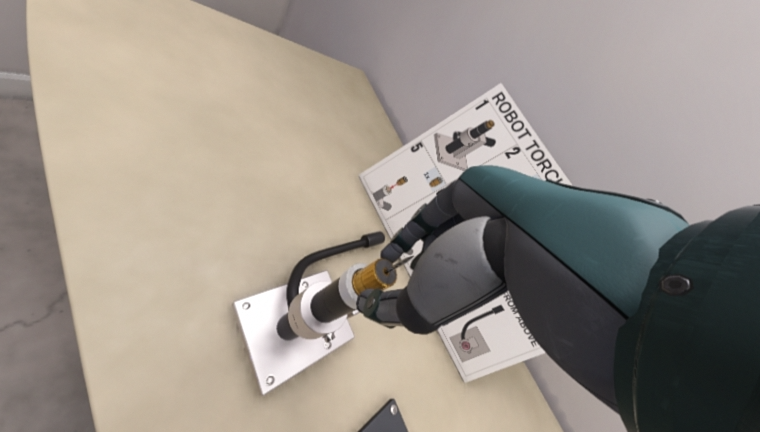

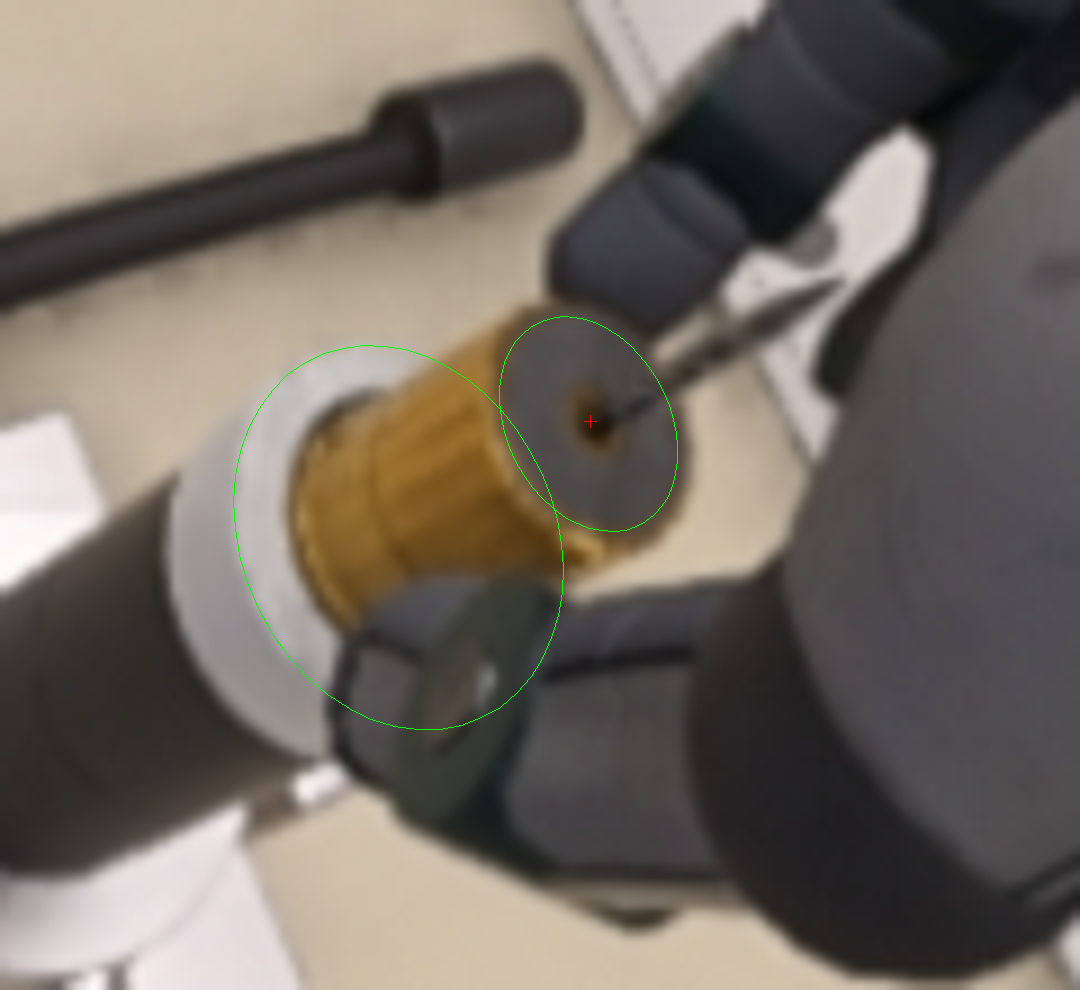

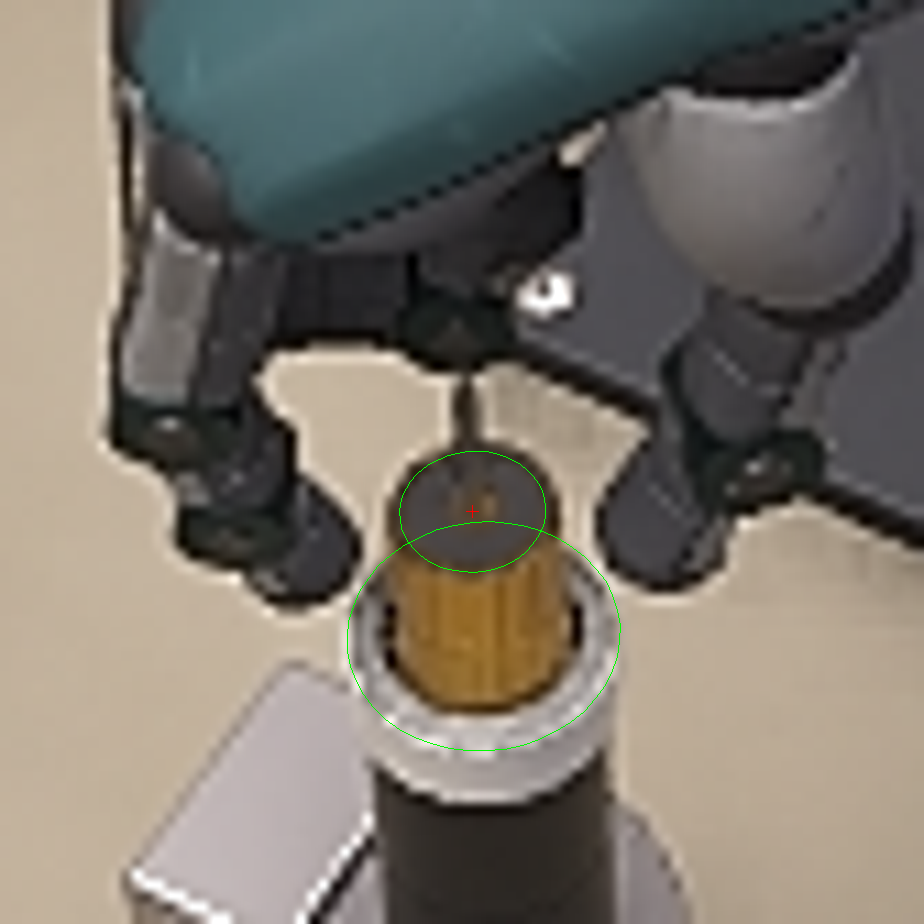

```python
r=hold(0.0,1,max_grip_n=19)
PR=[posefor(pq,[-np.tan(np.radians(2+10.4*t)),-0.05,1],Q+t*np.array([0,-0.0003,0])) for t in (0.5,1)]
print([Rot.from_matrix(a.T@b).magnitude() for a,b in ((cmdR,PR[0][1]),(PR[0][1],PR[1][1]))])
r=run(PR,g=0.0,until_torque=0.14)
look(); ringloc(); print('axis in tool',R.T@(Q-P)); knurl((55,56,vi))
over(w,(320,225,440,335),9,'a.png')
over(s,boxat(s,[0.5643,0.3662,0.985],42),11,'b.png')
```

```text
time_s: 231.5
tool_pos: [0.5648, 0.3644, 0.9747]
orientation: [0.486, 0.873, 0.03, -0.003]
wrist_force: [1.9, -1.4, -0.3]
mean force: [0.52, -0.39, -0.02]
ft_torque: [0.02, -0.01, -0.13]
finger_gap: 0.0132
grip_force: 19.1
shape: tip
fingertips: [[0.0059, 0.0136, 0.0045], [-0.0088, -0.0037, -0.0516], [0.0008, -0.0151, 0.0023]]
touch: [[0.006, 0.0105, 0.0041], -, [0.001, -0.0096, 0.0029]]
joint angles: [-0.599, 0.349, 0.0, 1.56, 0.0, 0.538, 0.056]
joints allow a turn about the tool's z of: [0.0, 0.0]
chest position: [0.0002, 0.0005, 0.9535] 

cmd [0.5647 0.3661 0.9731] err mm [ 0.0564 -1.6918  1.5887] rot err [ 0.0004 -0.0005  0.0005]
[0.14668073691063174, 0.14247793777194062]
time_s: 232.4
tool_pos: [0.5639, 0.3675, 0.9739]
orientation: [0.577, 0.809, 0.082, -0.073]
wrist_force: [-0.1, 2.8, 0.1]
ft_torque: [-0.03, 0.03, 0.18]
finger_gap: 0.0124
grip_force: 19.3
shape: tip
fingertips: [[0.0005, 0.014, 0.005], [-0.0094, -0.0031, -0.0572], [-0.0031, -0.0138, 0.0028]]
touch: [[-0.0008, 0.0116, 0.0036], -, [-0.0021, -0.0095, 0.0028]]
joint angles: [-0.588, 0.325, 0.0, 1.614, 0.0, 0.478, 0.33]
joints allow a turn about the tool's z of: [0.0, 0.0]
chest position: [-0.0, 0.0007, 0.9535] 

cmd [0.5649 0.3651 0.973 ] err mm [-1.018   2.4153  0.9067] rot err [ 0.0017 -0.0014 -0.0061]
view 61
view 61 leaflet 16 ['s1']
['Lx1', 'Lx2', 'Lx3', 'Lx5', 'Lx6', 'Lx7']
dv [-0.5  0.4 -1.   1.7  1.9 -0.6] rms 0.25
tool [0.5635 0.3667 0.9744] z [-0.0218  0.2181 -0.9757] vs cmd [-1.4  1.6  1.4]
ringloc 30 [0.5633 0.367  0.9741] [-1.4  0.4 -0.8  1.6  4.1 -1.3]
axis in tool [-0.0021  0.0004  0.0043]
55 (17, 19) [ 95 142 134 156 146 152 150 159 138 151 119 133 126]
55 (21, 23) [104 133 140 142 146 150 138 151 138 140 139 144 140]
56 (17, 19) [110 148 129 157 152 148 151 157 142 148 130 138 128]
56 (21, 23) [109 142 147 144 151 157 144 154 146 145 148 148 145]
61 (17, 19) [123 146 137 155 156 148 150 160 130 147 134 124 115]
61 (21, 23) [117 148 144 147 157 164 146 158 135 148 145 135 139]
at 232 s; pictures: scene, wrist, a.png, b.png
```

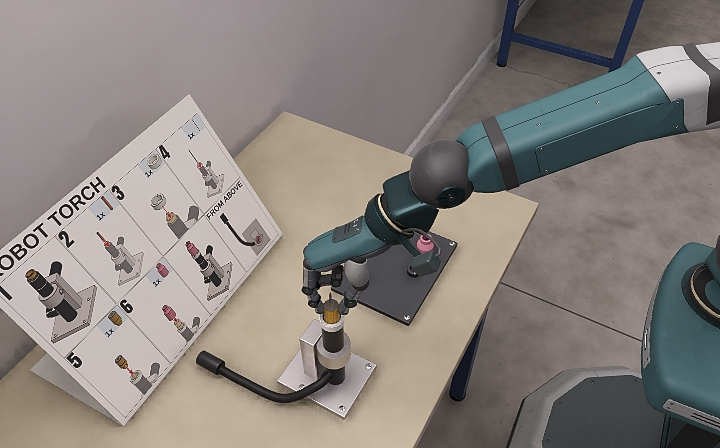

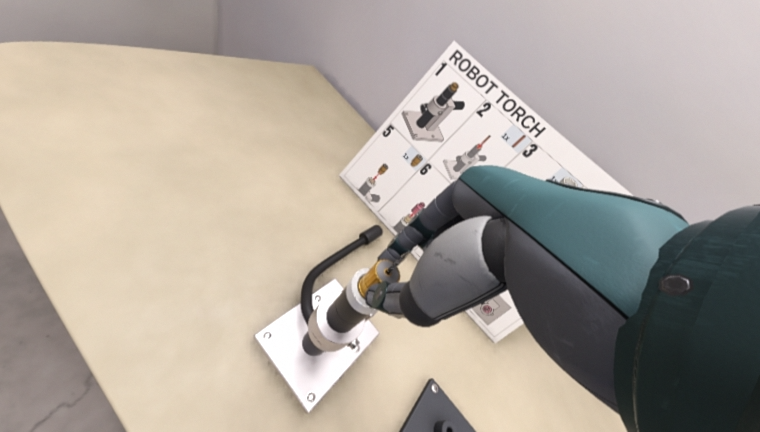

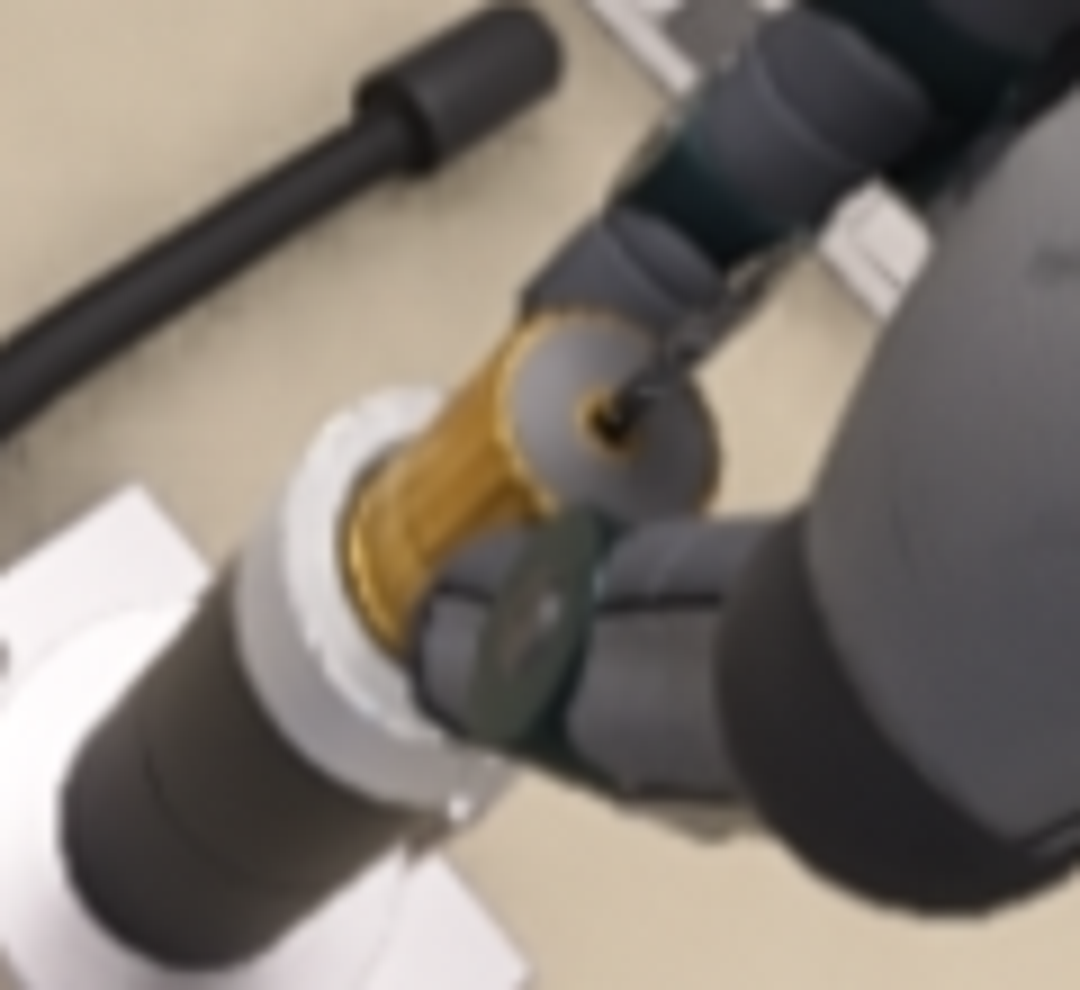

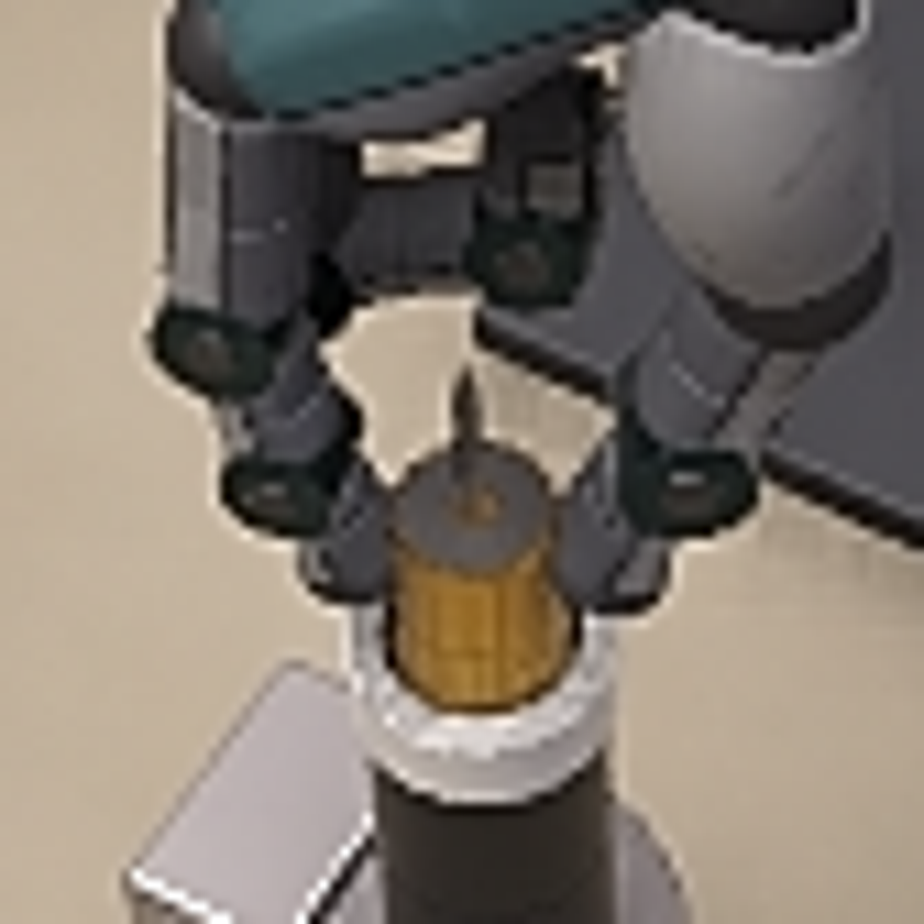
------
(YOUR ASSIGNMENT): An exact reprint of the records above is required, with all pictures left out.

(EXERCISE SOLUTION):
```python
r=hold(0.0,1,max_grip_n=19)
PR=[posefor(pq,[-np.tan(np.radians(2+10.4*t)),-0.05,1],Q+t*np.array([0,-0.0003,0])) for t in (0.5,1)]
print([Rot.from_matrix(a.T@b).magnitude() for a,b in ((cmdR,PR[0][1]),(PR[0][1],PR[1][1]))])
r=run(PR,g=0.0,until_torque=0.14)
look(); ringloc(); print('axis in tool',R.T@(Q-P)); knurl((55,56,vi))
over(w,(320,225,440,335),9,'a.png')
over(s,boxat(s,[0.5643,0.3662,0.985],42),11,'b.png')
```

```text
time_s: 231.5
tool_pos: [0.5648, 0.3644, 0.9747]
orientation: [0.486, 0.873, 0.03, -0.003]
wrist_force: [1.9, -1.4, -0.3]
mean force: [0.52, -0.39, -0.02]
ft_torque: [0.02, -0.01, -0.13]
finger_gap: 0.0132
grip_force: 19.1
shape: tip
fingertips: [[0.0059, 0.0136, 0.0045], [-0.0088, -0.0037, -0.0516], [0.0008, -0.0151, 0.0023]]
touch: [[0.006, 0.0105, 0.0041], -, [0.001, -0.0096, 0.0029]]
joint angles: [-0.599, 0.349, 0.0, 1.56, 0.0, 0.538, 0.056]
joints allow a turn about the tool's z of: [0.0, 0.0]
chest position: [0.0002, 0.0005, 0.9535] 

cmd [0.5647 0.3661 0.9731] err mm [ 0.0564 -1.6918  1.5887] rot err [ 0.0004 -0.0005  0.0005]
[0.14668073691063174, 0.14247793777194062]
time_s: 232.4
tool_pos: [0.5639, 0.3675, 0.9739]
orientation: [0.577, 0.809, 0.082, -0.073]
wrist_force: [-0.1, 2.8, 0.1]
ft_torque: [-0.03, 0.03, 0.18]
finger_gap: 0.0124
grip_force: 19.3
shape: tip
fingertips: [[0.0005, 0.014, 0.005], [-0.0094, -0.0031, -0.0572], [-0.0031, -0.0138, 0.0028]]
touch: [[-0.0008, 0.0116, 0.0036], -, [-0.0021, -0.0095, 0.0028]]
joint angles: [-0.588, 0.325, 0.0, 1.614, 0.0, 0.478, 0.33]
joints allow a turn about the tool's z of: [0.0, 0.0]
chest position: [-0.0, 0.0007, 0.9535] 

cmd [0.5649 0.3651 0.973 ] err mm [-1.018   2.4153  0.9067] rot err [ 0.0017 -0.0014 -0.0061]
view 61
view 61 leaflet 16 ['s1']
['Lx1', 'Lx2', 'Lx3', 'Lx5', 'Lx6', 'Lx7']
dv [-0.5  0.4 -1.   1.7  1.9 -0.6] rms 0.25
tool [0.5635 0.3667 0.9744] z [-0.0218  0.2181 -0.9757] vs cmd [-1.4  1.6  1.4]
ringloc 30 [0.5633 0.367  0.9741] [-1.4  0.4 -0.8  1.6  4.1 -1.3]
axis in tool [-0.0021  0.0004  0.0043]
55 (17, 19) [ 95 142 134 156 146 152 150 159 138 151 119 133 126]
55 (21, 23) [104 133 140 142 146 150 138 151 138 140 139 144 140]
56 (17, 19) [110 148 129 157 152 148 151 157 142 148 130 138 128]
56 (21, 23) [109 142 147 144 151 157 144 154 146 145 148 148 145]
61 (17, 19) [123 146 137 155 156 148 150 160 130 147 134 124 115]
61 (21, 23) [117 148 144 147 157 164 146 158 135 148 145 135 139]
at 232 s; pictures: scene, wrist, a.png, b.png
```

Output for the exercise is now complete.